Gentlemen, it is now time to wake up...
2002 - Print Edition, Page F1:
Mommy's little secret
As we gather to mark the festive season, here's one juicy morsel
mom won't be dishing up: that guy you call your dad may not be. DNA
testing has revolutionized medical science, CAROLYN ABRAHAM
reports, but it also has uncovered the myth of female monogamy. Now
doctors are wondering how to break the news to men
They came to the hospital together, a husband, a wife and the
little daughter they feared had been cursed by inheritance. Since
birth, she had struggled to breathe, and all the signs pointed to
cystic fibrosis.
If the girl truly had the incurable disease that clogs the lungs,
she had to have received two copies of a CF gene, one from each
parent. Tests at the Hospital for Sick Children in Toronto
confirmed the family's worst fears -- and then some.
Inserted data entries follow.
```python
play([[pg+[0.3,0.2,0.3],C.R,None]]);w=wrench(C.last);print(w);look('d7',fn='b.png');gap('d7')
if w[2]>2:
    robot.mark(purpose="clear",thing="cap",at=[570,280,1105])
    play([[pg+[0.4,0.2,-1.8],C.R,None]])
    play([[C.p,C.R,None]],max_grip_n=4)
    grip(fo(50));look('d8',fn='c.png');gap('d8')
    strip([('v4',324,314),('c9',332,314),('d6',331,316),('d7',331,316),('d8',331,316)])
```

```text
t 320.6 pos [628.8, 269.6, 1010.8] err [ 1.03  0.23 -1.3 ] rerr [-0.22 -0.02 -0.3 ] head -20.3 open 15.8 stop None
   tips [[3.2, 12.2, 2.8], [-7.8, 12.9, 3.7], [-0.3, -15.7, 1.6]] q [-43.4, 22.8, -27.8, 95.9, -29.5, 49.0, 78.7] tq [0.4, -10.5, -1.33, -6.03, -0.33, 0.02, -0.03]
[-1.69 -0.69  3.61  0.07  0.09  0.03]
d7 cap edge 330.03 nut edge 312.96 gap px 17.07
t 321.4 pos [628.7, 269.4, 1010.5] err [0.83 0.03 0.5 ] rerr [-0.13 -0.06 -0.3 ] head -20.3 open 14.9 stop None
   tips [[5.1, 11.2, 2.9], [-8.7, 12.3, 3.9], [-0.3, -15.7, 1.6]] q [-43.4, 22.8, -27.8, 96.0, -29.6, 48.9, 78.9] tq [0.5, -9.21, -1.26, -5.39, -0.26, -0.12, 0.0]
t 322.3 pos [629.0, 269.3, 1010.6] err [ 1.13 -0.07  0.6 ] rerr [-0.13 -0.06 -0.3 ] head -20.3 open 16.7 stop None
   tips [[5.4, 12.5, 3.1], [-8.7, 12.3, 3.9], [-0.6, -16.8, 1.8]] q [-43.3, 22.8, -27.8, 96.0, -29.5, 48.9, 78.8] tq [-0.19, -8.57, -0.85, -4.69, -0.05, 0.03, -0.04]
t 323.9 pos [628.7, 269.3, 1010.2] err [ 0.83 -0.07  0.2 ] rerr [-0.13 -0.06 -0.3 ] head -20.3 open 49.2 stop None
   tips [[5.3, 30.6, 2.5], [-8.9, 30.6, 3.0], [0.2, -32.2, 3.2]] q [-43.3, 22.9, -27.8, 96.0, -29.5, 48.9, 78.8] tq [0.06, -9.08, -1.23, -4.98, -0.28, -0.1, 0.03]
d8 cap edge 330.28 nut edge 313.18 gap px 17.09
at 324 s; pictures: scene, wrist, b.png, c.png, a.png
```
The girl was indeed afflicted. Her mom carried one of the culprit
genes. But her dad, the doctors discovered, was quite a different
story. His DNA showed no sign of a CF gene, which means he is not a
carrier and he is not her dad.
Hospital staff have felt bound to keep the secret from him. But
when they told the mom, it came as no surprise; it rarely does. "It
is probably true in a lot of families, that daddy is not who you
think it is," says Steve Scherer, a senior scientist in department
of genetics at the Hospital for Sick Children.
As families gather this festive season, here is a spicy fact that
mothers might be loath to dish out at the holiday table: It's now
widely accepted among those who work in genetics that roughly 10
per cent of us are not fathered by the man we believe to be dad.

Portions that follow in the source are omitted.